Por que isso importa no plano de negócios? O BTS tem uma base global massiva: demanda reprimida desde 2022 pode gerar pico de audiência, atrair novos assinantes e aumentar receita com publicidade e merchandising — tudo isso diretamente mensurável para a Netflix.
O movimento entra numa tendência: plataformas tentando transformar eventos ao vivo em produtos rentáveis. Para a Netflix, é oportunidade de diversificar receita (assinatura, tiers com anúncios, pay-per-view e parcerias). Mas também exige investimento logístico e de direitos.
Direitos de transmissão e exclusividade viram moeda forte: negociar exclusividade global pode elevar custos, mas dá vantagem competitiva. Há um lado positivo: streaming amplia acesso mundial, com legendas e alcance; cuidado para não sufocar players menores.
Impacto econômico local e da indústria: shows assim movimentam turismo, venda de produtos oficiais e cadeia de serviços (produção, equipe técnica, logística). Importante: garantir condições justas para trabalhadores e práticas sustentáveis na produção.
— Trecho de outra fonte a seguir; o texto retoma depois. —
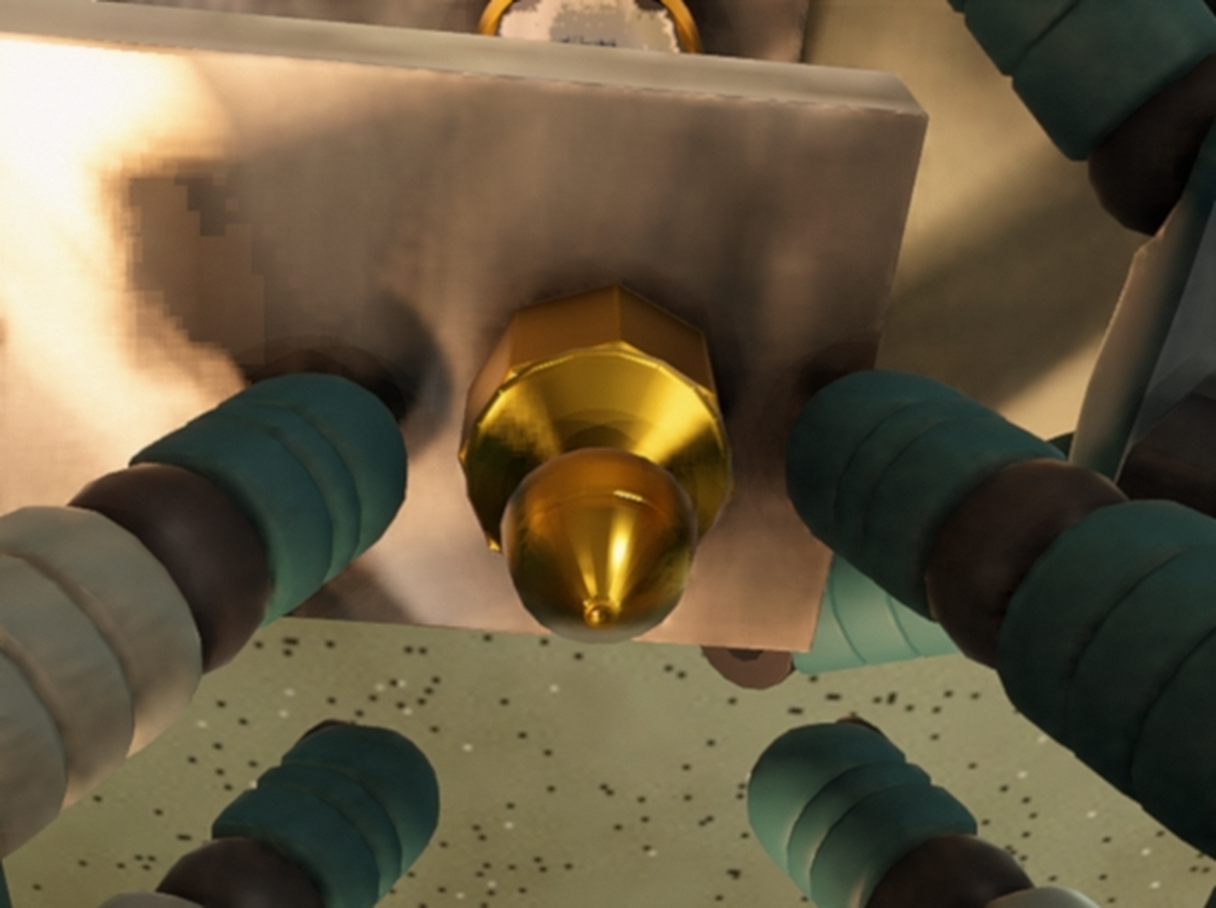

Riscos e críticas a considerar: concentração de poder nas grandes plataformas pode pressionar preços e modelos de remuneração aos artistas. Além disso, streaming ao vivo tem pegada ambiental — transparência e mitigação precisam entrar no planejamento.
Conclusão: esse streaming do BTS é um case para observar — indicadores-chave serão: picos de assinantes, receita direta do evento, engajamento global e consequências para mercado de direitos. Mais do que show, é um experimento sobre o futuro do entretenimento.